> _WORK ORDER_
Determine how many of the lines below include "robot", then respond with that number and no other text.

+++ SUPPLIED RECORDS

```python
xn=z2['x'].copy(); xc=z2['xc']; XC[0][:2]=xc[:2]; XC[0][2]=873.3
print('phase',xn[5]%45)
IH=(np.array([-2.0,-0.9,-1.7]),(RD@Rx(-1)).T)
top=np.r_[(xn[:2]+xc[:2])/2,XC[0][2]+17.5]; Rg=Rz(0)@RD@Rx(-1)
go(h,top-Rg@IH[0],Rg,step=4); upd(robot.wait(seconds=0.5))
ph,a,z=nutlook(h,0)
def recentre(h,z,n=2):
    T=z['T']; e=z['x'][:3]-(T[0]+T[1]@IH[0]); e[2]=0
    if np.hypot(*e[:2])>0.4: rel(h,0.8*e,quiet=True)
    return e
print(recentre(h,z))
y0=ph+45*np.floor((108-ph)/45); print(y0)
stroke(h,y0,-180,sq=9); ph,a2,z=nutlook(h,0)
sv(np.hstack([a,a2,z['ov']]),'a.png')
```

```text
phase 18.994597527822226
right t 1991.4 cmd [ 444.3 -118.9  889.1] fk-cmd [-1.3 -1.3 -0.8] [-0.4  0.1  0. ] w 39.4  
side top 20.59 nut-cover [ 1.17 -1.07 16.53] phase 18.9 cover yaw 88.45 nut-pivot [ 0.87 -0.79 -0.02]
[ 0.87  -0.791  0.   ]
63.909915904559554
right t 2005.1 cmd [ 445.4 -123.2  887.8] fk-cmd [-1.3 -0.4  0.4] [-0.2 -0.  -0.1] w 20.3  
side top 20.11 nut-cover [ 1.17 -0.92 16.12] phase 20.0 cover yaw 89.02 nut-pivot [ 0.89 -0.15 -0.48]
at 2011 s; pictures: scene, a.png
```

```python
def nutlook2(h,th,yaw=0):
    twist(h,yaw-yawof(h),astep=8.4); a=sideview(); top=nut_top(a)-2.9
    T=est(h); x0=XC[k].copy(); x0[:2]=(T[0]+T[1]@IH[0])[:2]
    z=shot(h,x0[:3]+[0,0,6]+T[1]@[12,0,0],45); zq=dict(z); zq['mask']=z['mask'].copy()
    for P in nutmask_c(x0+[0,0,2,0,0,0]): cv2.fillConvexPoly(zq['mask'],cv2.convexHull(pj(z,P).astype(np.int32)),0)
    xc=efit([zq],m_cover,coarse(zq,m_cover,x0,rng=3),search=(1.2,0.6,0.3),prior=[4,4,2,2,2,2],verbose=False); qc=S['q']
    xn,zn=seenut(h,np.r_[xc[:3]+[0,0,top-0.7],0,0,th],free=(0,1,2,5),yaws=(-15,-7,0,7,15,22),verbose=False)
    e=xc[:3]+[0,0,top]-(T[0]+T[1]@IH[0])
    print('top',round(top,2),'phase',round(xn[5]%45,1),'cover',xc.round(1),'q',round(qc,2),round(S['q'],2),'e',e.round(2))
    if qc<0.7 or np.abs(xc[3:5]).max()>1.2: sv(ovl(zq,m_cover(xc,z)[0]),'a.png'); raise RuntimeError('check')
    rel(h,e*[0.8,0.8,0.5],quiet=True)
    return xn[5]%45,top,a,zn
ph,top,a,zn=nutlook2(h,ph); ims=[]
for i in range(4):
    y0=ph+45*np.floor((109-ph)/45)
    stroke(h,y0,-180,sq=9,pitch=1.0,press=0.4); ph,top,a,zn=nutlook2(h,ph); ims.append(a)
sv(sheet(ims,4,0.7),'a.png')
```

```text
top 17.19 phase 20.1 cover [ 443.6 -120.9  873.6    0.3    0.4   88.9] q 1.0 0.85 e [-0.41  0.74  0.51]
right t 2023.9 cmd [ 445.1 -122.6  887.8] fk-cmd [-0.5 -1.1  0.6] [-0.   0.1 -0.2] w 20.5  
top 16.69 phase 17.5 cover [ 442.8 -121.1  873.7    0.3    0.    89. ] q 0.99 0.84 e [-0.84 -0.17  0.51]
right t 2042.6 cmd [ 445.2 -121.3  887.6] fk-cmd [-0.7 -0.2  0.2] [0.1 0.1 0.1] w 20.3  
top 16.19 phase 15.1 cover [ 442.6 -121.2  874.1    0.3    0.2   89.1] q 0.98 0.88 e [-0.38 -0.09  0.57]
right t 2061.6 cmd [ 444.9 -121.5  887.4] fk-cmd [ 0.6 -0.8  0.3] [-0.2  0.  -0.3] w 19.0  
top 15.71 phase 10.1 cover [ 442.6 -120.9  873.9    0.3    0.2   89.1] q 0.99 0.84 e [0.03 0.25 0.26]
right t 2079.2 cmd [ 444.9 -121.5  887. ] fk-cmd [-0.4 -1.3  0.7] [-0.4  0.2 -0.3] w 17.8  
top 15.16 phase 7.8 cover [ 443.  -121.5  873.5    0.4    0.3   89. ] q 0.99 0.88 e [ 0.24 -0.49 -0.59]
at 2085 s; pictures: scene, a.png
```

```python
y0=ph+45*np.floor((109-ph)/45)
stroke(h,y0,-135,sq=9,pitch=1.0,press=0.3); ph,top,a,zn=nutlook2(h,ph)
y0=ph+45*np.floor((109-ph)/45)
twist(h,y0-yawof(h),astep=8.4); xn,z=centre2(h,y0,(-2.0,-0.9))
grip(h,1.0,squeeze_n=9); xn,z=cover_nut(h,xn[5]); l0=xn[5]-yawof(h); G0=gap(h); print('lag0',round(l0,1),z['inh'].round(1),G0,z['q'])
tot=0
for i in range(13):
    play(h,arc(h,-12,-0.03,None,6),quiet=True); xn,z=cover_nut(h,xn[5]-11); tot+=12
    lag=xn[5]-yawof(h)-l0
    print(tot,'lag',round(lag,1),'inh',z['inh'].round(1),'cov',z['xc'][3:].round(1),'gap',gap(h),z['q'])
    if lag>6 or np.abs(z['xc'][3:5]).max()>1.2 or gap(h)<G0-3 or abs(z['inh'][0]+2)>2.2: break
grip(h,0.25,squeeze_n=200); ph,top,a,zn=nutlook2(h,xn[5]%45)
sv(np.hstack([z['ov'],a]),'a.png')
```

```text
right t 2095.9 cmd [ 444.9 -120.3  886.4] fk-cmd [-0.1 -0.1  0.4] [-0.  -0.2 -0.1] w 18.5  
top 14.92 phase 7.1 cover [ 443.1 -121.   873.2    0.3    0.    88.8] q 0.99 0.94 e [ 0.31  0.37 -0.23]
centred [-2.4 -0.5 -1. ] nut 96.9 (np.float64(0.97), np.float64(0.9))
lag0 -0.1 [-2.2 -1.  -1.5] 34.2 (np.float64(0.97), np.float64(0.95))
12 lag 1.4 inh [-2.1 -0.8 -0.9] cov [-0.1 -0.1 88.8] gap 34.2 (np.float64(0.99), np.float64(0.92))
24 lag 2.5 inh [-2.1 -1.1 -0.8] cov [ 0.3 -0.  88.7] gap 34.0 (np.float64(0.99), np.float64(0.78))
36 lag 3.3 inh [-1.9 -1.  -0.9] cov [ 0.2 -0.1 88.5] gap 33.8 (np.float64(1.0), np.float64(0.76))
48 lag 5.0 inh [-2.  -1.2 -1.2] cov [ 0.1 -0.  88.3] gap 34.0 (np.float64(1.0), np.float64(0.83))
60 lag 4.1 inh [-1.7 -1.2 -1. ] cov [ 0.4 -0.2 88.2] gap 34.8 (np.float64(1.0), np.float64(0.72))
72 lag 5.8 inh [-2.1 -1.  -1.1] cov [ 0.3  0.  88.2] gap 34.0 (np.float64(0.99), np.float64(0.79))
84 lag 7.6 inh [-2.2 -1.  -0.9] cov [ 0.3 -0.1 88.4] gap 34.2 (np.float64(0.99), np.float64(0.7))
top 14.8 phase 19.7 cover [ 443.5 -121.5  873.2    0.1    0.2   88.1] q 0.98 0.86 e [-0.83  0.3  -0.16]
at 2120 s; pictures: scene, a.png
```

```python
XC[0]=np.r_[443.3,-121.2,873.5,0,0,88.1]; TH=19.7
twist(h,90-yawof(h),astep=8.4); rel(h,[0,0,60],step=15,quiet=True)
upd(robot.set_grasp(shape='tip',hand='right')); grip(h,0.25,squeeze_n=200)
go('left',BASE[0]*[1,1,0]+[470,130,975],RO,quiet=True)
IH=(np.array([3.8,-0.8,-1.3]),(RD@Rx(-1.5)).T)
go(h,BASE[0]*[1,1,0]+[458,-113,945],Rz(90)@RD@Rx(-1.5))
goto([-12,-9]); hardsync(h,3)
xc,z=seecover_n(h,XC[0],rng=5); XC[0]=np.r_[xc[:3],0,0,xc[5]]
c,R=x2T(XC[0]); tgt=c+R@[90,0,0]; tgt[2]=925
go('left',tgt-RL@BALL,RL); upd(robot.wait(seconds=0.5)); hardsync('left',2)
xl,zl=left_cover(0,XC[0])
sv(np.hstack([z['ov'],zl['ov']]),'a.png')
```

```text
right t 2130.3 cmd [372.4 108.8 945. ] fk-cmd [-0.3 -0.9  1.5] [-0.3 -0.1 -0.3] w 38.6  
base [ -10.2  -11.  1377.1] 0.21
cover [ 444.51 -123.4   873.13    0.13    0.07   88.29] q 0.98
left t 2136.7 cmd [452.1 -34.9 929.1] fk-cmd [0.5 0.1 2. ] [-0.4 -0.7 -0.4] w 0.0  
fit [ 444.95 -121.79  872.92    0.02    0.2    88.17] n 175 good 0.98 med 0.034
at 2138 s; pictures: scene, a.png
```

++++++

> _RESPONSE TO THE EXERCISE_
3